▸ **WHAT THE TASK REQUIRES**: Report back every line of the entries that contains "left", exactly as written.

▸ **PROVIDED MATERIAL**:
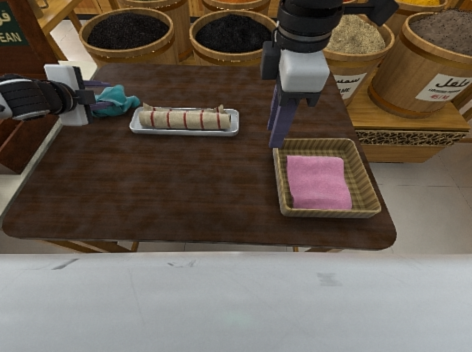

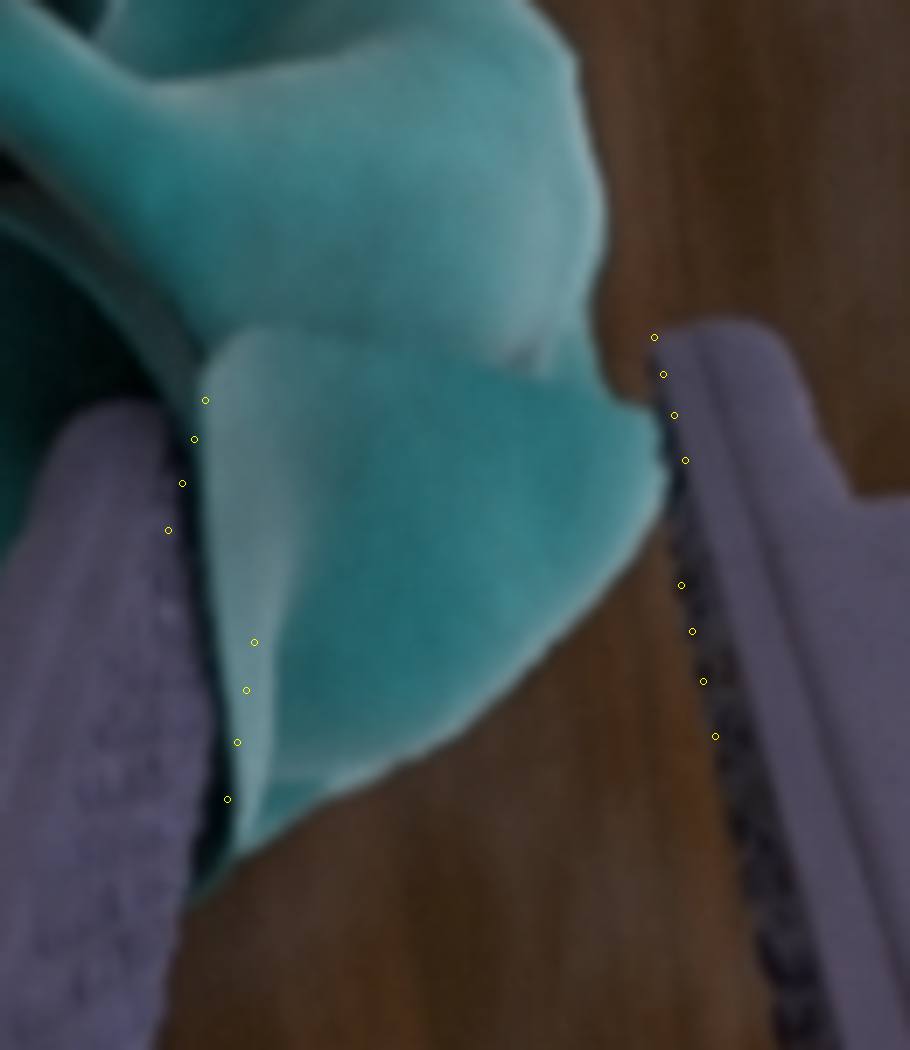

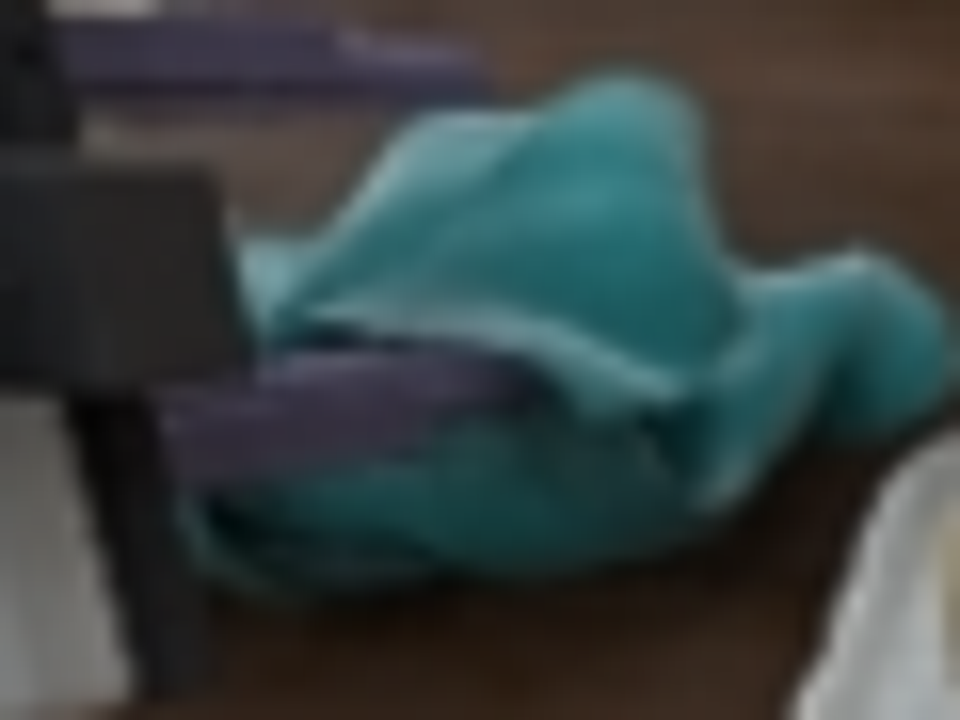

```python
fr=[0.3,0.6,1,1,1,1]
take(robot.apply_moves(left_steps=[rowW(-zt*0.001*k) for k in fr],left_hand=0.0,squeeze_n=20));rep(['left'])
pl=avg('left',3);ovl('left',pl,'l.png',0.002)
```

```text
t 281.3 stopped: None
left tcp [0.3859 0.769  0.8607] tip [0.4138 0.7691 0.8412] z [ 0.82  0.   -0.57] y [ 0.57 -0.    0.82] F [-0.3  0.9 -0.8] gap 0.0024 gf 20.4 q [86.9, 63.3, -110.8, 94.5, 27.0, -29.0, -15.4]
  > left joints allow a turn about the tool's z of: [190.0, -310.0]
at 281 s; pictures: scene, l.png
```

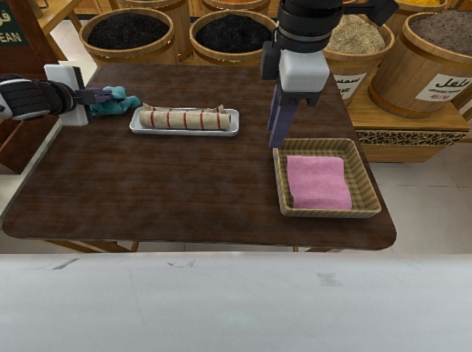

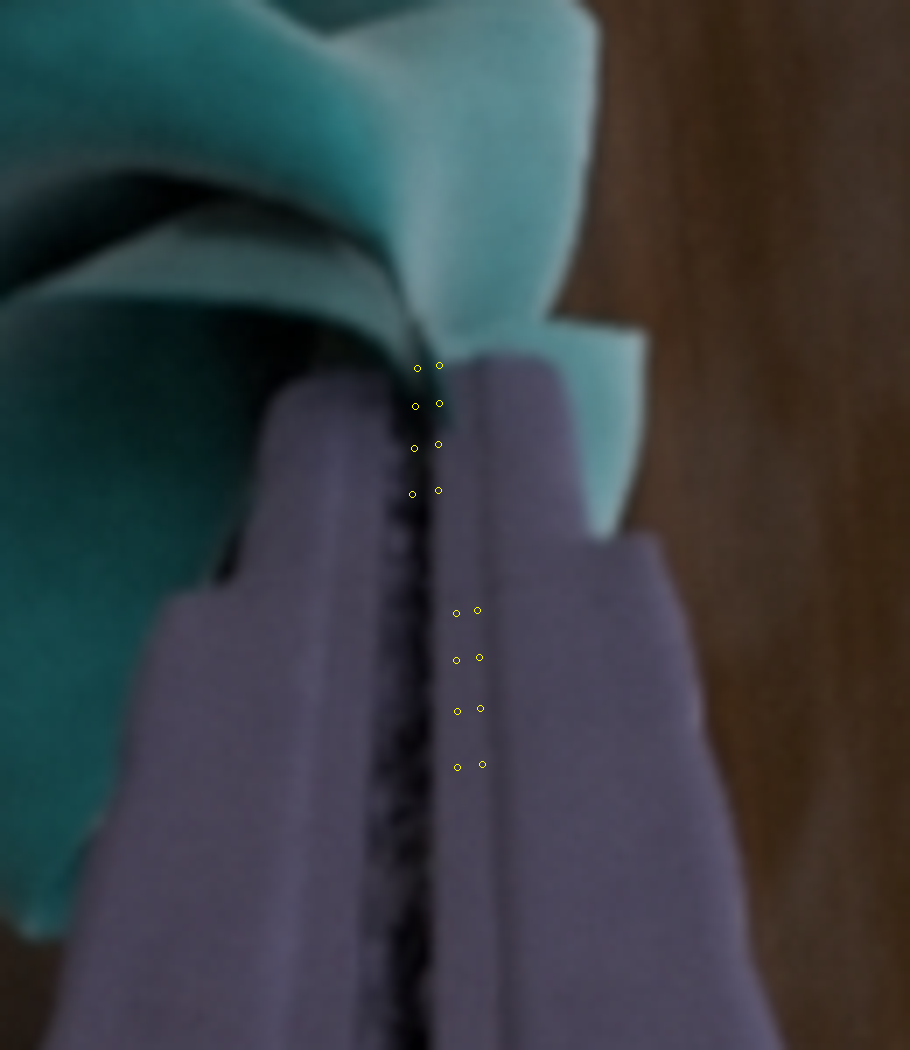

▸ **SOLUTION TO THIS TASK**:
take(robot.apply_moves(left_steps=[rowW(-zt*0.001*k) for k in fr],left_hand=0.0,squeeze_n=20));rep(['left'])
pl=avg('left',3);ovl('left',pl,'l.png',0.002)
left tcp [0.3859 0.769  0.8607] tip [0.4138 0.7691 0.8412] z [ 0.82  0.   -0.57] y [ 0.57 -0.    0.82] F [-0.3  0.9 -0.8] gap 0.0024 gf 20.4 q [86.9, 63.3, -110.8, 94.5, 27.0, -29.0, -15.4]
  > left joints allow a turn about the tool's z of: [190.0, -310.0]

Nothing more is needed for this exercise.